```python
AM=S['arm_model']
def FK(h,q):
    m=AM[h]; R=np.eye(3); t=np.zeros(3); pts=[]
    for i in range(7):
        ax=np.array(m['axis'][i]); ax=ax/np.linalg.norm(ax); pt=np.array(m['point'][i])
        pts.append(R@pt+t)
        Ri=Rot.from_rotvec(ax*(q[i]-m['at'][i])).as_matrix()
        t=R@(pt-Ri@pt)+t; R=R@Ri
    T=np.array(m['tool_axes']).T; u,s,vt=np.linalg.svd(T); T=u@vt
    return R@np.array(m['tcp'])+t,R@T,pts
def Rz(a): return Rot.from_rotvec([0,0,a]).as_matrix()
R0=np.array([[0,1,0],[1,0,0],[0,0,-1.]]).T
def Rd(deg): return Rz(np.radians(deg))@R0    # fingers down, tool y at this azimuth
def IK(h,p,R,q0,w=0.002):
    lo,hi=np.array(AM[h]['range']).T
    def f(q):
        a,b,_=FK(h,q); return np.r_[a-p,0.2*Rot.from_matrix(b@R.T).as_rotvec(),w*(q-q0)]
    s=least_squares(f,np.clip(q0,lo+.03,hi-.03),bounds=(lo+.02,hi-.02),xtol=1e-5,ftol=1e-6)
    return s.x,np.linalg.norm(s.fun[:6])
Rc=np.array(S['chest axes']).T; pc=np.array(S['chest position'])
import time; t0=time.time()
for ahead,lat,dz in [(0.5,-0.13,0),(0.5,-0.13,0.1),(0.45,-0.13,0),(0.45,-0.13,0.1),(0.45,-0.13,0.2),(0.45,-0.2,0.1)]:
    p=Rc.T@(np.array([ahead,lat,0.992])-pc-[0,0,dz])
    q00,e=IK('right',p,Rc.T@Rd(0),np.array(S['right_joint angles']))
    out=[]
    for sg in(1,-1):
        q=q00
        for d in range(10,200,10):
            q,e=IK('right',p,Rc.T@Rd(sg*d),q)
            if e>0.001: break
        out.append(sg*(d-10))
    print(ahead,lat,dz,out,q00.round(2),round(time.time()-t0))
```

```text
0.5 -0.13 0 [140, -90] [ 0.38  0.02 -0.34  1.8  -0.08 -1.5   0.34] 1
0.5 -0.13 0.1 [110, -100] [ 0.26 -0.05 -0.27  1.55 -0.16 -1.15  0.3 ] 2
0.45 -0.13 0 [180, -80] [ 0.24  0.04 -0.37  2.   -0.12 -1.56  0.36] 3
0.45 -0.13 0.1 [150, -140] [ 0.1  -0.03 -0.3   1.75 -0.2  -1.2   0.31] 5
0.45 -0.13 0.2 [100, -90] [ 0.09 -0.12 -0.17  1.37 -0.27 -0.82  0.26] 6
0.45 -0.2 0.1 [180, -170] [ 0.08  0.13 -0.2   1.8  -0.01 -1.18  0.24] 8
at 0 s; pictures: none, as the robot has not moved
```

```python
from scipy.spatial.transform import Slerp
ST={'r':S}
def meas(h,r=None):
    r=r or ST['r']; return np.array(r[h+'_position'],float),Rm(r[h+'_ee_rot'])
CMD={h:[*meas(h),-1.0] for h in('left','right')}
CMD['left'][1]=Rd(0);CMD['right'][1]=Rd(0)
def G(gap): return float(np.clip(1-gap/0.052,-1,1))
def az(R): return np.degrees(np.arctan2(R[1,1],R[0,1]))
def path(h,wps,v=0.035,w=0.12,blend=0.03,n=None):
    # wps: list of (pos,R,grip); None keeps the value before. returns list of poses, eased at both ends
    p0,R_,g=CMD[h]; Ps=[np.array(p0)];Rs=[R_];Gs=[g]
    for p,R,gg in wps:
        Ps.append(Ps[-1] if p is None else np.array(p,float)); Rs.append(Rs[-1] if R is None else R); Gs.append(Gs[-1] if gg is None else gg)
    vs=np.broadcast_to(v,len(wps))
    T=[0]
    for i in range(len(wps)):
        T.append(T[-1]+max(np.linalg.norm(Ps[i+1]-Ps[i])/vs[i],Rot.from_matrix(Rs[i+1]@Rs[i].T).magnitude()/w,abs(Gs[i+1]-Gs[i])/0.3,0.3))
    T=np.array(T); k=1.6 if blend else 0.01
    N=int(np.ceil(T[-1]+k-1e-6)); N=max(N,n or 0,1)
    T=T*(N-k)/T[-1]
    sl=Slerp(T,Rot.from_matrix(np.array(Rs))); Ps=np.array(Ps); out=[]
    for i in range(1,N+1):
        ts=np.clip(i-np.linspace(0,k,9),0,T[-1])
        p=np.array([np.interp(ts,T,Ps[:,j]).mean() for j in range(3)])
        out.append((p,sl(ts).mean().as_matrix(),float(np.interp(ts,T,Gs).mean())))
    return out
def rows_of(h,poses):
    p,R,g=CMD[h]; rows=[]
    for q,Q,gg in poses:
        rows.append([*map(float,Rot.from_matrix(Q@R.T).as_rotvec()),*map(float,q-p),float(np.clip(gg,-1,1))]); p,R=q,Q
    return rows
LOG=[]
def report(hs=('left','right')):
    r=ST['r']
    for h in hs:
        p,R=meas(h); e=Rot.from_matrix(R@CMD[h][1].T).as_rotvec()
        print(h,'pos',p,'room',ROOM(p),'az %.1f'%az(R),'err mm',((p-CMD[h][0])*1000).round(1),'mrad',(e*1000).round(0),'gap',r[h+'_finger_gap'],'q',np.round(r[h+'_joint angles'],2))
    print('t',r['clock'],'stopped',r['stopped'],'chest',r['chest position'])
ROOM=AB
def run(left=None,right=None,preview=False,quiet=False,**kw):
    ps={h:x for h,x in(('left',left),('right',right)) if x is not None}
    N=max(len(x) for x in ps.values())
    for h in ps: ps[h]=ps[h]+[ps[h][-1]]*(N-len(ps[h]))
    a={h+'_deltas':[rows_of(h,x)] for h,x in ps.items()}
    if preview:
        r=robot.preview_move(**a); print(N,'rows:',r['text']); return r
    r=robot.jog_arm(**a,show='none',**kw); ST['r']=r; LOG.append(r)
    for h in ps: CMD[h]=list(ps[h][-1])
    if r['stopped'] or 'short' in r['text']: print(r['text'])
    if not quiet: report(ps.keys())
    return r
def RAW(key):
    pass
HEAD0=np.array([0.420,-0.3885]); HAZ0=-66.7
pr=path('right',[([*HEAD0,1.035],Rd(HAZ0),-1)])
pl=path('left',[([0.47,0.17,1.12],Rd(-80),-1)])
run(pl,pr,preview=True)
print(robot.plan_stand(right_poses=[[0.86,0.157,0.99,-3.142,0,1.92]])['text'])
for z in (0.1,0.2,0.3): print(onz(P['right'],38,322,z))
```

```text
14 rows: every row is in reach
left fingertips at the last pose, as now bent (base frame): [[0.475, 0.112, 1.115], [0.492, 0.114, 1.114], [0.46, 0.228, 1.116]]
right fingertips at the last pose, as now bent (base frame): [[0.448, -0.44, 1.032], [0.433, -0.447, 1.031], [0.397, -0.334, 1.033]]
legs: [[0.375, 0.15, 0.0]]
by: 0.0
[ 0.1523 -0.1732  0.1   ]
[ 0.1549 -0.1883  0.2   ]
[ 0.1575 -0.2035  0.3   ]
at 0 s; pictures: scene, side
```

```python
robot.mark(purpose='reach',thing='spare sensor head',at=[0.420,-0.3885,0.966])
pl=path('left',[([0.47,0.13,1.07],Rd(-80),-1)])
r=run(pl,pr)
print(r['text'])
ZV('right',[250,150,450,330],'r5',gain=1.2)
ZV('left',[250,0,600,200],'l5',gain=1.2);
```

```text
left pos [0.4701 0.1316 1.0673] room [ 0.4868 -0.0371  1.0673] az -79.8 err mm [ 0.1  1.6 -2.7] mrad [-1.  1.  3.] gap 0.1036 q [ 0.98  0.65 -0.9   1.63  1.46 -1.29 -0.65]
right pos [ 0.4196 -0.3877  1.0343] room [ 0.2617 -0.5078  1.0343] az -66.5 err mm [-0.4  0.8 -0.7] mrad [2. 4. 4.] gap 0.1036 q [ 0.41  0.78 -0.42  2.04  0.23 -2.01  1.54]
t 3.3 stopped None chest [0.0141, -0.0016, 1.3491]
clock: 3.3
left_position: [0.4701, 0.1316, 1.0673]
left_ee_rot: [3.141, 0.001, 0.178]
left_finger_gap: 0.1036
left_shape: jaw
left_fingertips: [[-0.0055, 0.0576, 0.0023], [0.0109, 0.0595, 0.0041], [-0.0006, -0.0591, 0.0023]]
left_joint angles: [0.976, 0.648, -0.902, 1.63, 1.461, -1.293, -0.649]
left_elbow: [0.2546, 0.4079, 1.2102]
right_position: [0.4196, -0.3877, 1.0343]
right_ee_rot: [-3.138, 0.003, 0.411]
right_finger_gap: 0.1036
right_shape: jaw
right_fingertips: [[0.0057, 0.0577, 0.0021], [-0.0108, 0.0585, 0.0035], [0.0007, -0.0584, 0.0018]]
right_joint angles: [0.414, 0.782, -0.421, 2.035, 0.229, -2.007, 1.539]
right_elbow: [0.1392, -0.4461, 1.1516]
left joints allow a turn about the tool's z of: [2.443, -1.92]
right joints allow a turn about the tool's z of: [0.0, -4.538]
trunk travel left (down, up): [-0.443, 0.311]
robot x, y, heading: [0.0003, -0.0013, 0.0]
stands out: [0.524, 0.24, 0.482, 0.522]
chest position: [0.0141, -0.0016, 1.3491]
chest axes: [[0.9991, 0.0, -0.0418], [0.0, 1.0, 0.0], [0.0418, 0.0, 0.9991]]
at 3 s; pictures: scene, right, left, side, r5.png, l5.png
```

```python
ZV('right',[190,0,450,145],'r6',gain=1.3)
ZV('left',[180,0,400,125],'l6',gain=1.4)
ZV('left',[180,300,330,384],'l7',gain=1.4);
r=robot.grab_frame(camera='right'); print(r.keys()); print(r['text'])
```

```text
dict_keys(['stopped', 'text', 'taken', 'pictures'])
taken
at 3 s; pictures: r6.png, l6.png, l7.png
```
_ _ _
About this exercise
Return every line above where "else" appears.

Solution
        Ps.append(Ps[-1] if p is None else np.array(p,float)); Rs.append(Rs[-1] if R is None else R); Gs.append(Gs[-1] if gg is None else gg)
    T=np.array(T); k=1.6 if blend else 0.01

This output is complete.